Jessica Bateman

freelance feature writer

Jessica Bateman is an award-winning investigative reporter, narrative feature writer and audio documentary maker based in Berlin, Germany. Her longform work explores issues of gender, extremism, faith and belief systems around the world and she's been published in The Guardian, the BBC, The Economist 1843, The Washington Post, Wired, POLITICO Magazine, Foreign Policy, The New Republic, The Nation and many more. She also currently covers Germany for Hyphen Online, a new publication focused on issues important to Muslims around Europe, and teaches International Journalism at the Council on International Education Exchange, Berlin.

In May 2025 she won the European Press Prize Distinguished Reporting Award for her POLITICO Magazine feature about the lasting trauma of Greece's post-civil war black market baby trade and the role Western foreign policy played in this. Other recent projects include a feature about LGBTQ faith communities in the US south, which appeared on the cover of The Washington Post's style section, and a multi-country investigation into how anti-abortion activists export their tactics overseas for The New Republic.

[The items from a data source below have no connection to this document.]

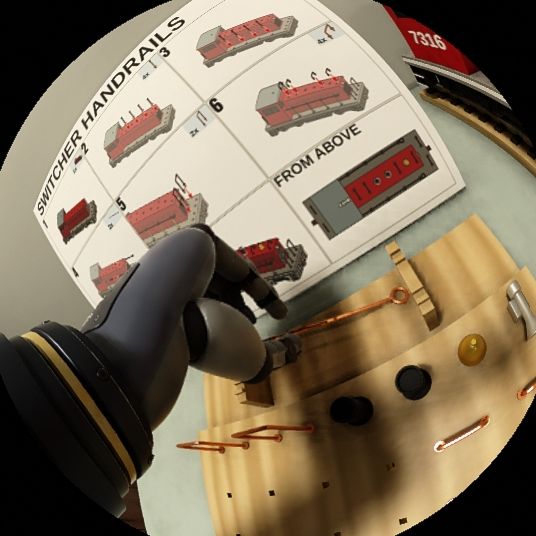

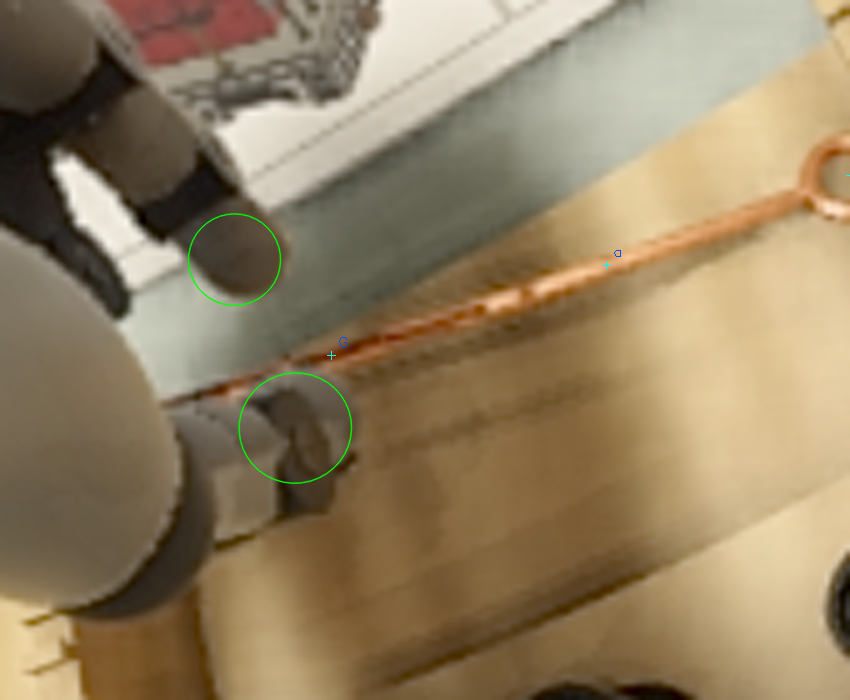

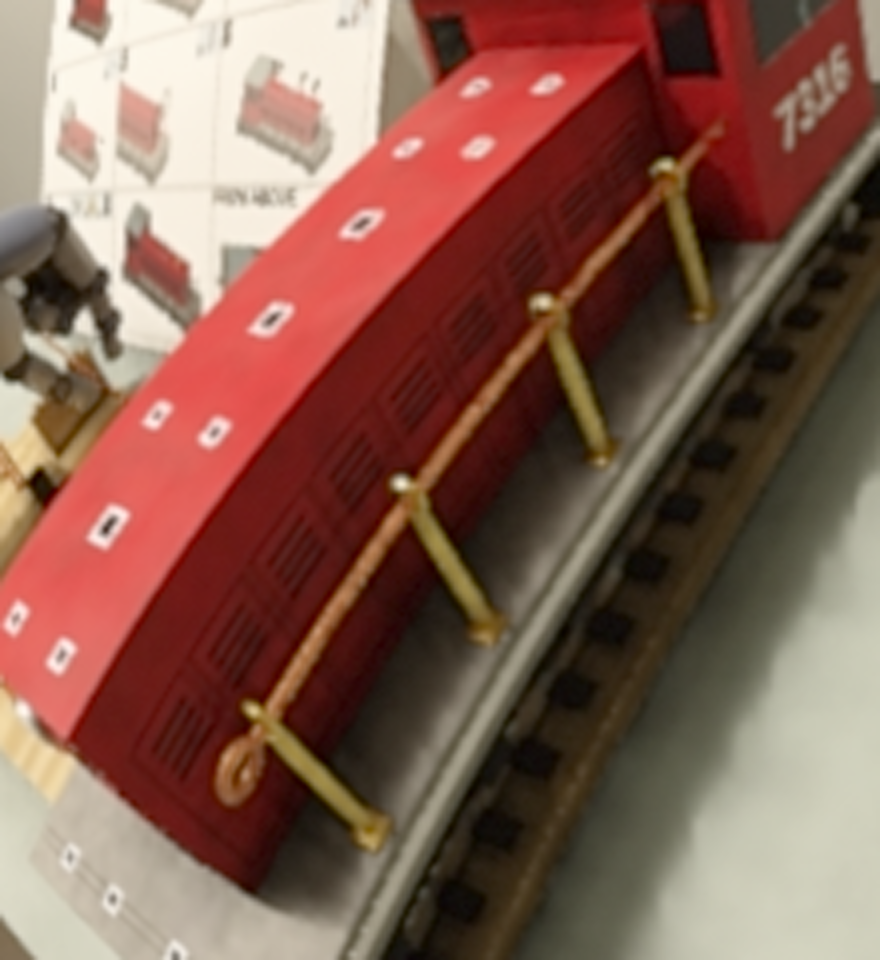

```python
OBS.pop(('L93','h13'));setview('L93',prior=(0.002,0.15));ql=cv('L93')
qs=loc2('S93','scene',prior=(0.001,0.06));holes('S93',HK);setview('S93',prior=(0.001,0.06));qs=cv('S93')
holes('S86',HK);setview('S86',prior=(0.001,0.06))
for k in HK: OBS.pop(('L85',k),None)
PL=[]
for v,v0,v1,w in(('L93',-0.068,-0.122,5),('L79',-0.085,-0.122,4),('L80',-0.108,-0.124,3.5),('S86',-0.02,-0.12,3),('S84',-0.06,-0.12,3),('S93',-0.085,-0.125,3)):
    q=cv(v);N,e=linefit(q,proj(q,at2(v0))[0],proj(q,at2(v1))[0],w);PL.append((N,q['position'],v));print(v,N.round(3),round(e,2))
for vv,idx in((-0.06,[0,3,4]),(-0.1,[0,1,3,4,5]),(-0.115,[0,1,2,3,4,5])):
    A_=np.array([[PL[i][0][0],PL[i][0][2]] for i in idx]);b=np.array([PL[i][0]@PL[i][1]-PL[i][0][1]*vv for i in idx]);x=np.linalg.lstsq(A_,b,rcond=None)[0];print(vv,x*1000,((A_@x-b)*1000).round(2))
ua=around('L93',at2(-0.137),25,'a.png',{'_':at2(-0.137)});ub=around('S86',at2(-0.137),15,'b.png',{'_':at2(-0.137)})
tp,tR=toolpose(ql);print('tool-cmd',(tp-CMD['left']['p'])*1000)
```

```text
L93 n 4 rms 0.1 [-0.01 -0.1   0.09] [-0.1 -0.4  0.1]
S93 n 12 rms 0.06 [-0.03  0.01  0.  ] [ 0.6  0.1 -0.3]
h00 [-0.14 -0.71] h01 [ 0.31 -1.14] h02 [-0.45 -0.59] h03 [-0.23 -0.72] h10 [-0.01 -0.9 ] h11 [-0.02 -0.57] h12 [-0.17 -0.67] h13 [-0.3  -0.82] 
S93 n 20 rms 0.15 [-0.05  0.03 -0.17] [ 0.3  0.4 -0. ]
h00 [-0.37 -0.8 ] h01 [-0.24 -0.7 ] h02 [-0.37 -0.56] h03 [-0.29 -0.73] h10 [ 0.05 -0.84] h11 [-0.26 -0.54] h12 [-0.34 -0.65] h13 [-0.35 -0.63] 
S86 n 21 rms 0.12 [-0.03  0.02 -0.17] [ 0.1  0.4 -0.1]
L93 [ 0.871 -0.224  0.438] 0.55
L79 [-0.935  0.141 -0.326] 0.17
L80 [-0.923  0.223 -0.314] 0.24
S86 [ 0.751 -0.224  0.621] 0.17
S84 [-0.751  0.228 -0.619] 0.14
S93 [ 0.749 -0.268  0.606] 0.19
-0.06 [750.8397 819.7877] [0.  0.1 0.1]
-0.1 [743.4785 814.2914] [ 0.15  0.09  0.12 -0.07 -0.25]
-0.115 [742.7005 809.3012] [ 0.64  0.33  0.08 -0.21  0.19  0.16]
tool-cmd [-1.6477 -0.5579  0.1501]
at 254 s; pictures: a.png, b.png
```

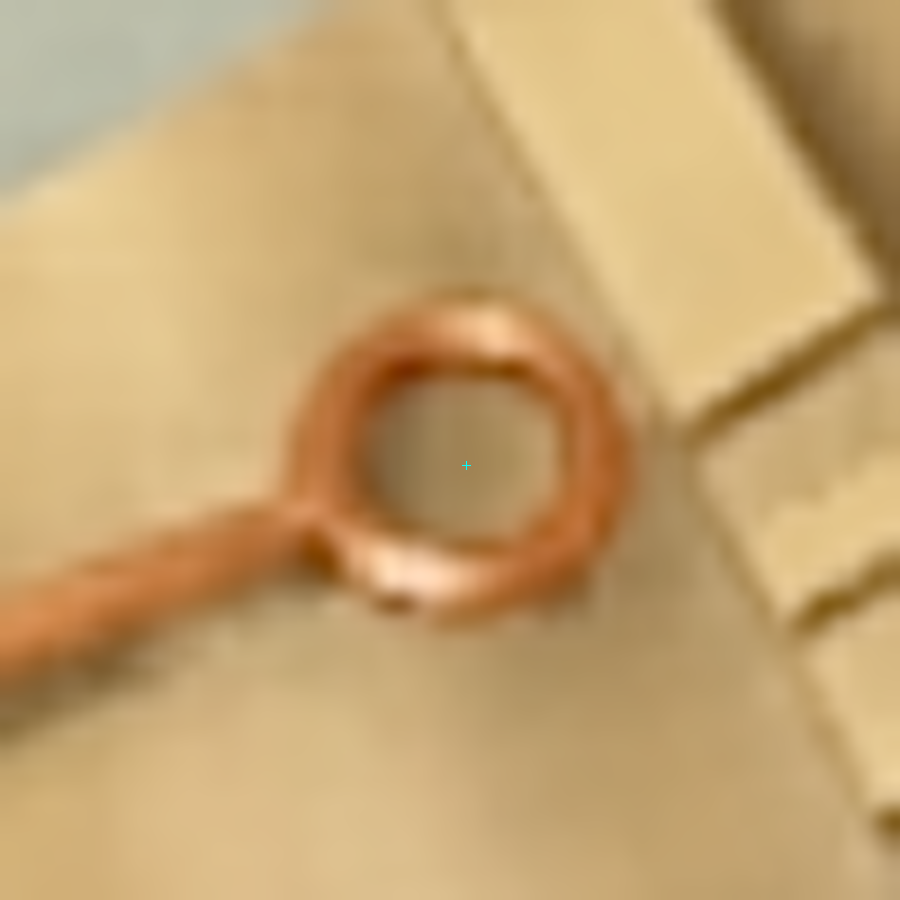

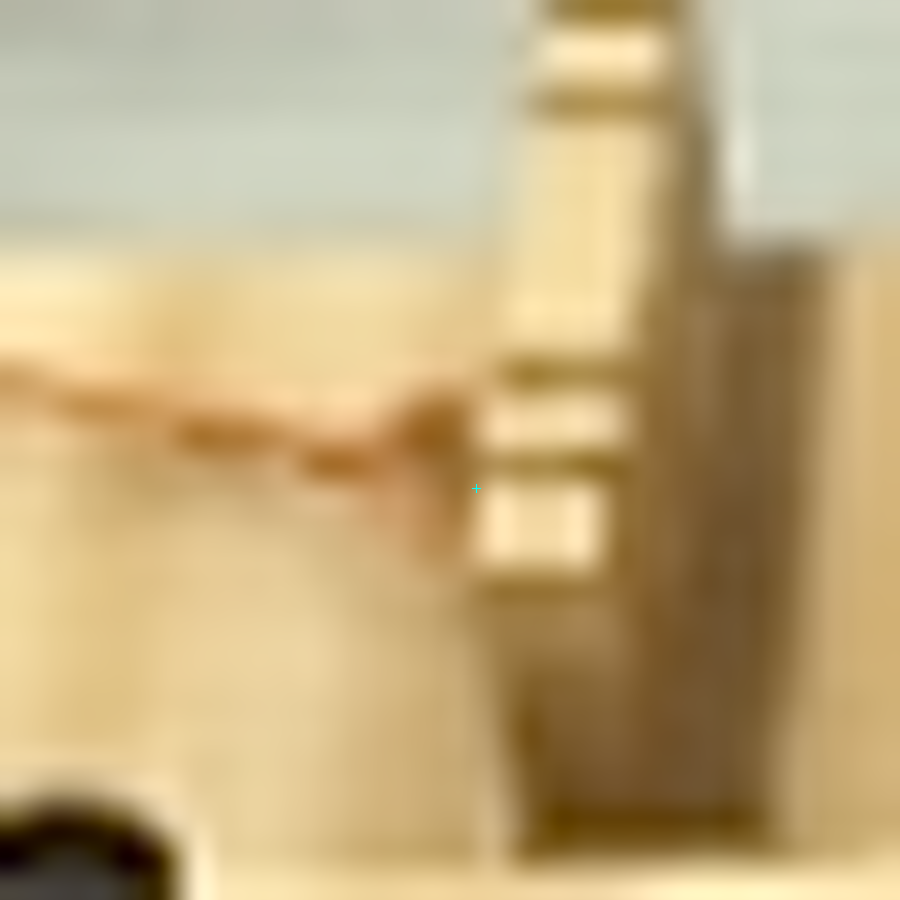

Previously, she was part of the award-winning team that made the BBC World Service investigative series The Anti-Vax Files and The Denial Files. She has also worked as a foreign correspondent in Greece, Germany and the Balkans, covering everything from immigration and overtourism to archeological discoveries, and in 2020 she was lead editor on European collaborative journalism project Summer of Solidarity, commissioning and editing feature stories from around the continent. She has discussed her reporting on BBC World News, BBC Radio 4’s World at One, James O’Brien on LBC, and on Slate’s Outward podcast.